Бог сопел в недовольном согласии. Ему-то об этих двух душах было известно намного больше, чем мог сообщить гном. Вася продолжил невозмутимо:

– Не мне тебя учить, что если люди любовью с душой занимаются – их физиология не играет роли. А вот каким образом они нынче сблизятся в своих теперешних воплощениях – это тебе решать: на то и воля твоя Божья.

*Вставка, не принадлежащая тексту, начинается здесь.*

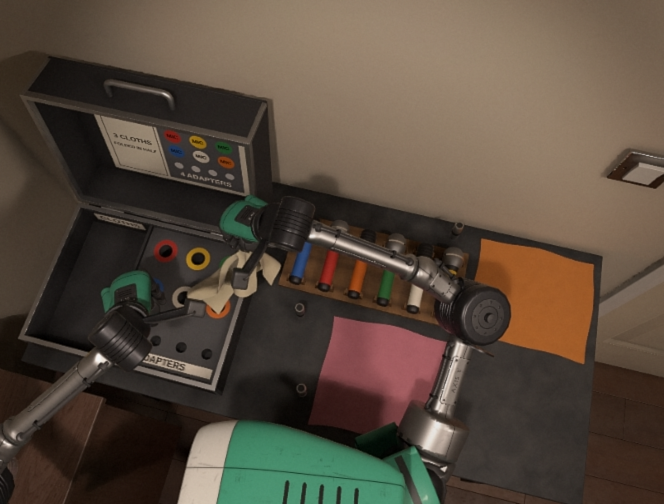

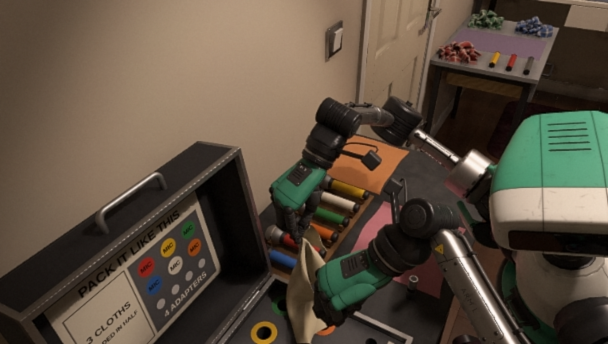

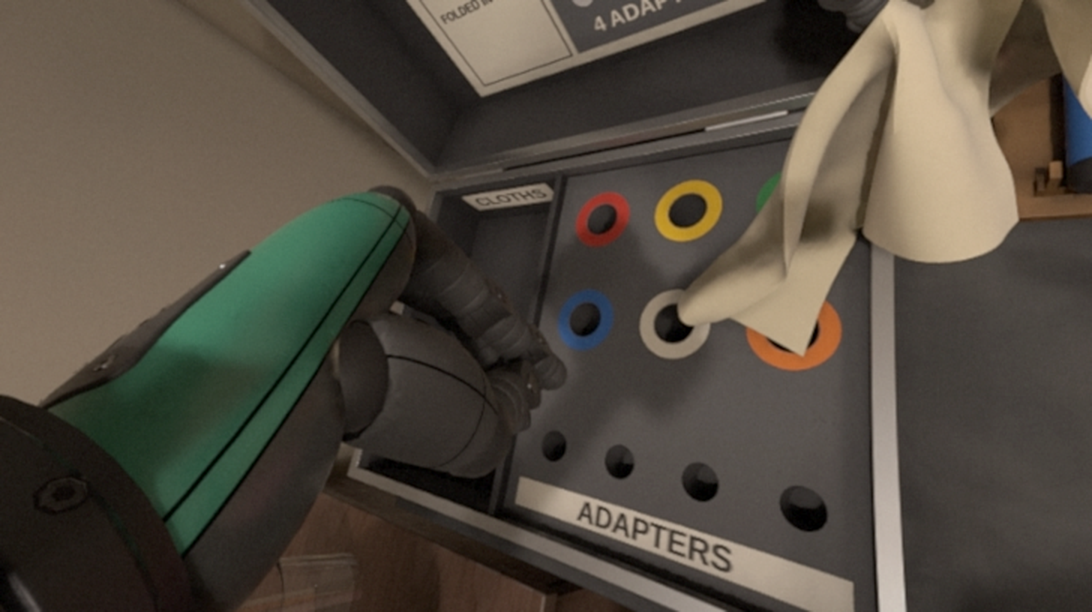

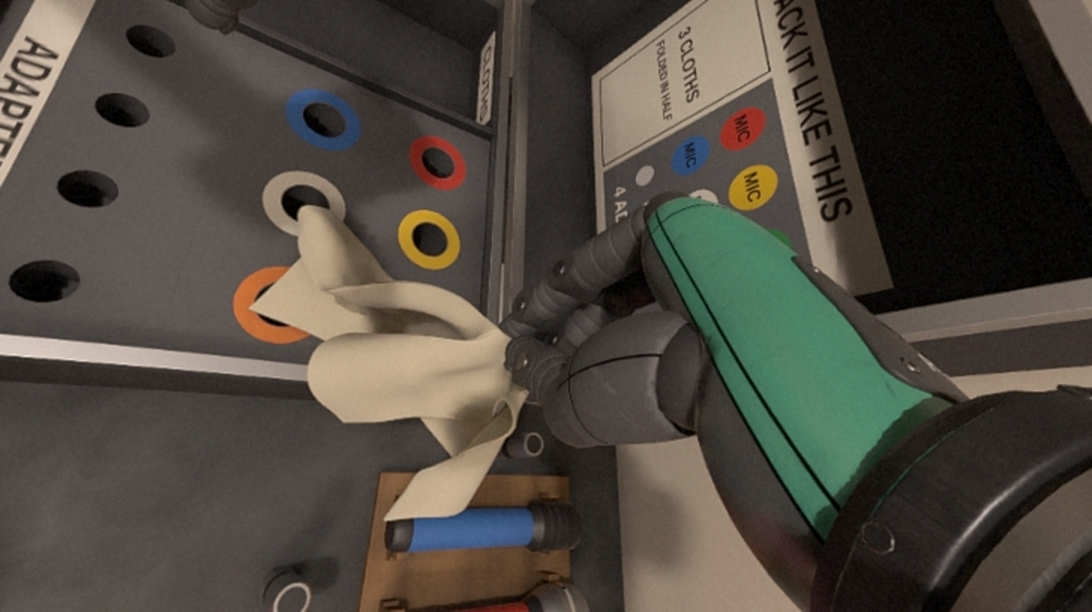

Разговор проходил в саду Танькиного дома в присутствии ее самой, но Бог ее сознание блокировал, она ведь и без того считала себя чокнутой с тех пор, как он вселился в нее окончательно. Но обрывки фраз просачивались в ее мозг и преломлялись там, как строчки из забытых песен. Все это странным образом повышало ей настроение, хотя, возможно, оно ей от Бога передавалось – беседа с гномом и у него поднимала дух. Так хорошо было сидеть в том саду возле пруда и смотреть на фигурку забавного гнома, который ей казался почти живым, что она расчехлила гитару и стала петь. Бог под наплывом чувств подпевать начал – громко так, как положено Всемогущему. Но магический голос она приняла за свой, слившийся с щебетанием птиц, лягушечьим кваканьем и вздохами огромного воздушного шара, зависшего прямо над ее головой, словно большая добрая примета.

Вася хмурился, недовольный, что Бог песни пел, вместо того чтобы продолжать важный разговор, даже до конца не выслушал все, что гном сказать хотел. Васина физиономия вызвала смех у Таньки и Бога одновременно, оба вскричали, как дураки: «Пой, Вася!!»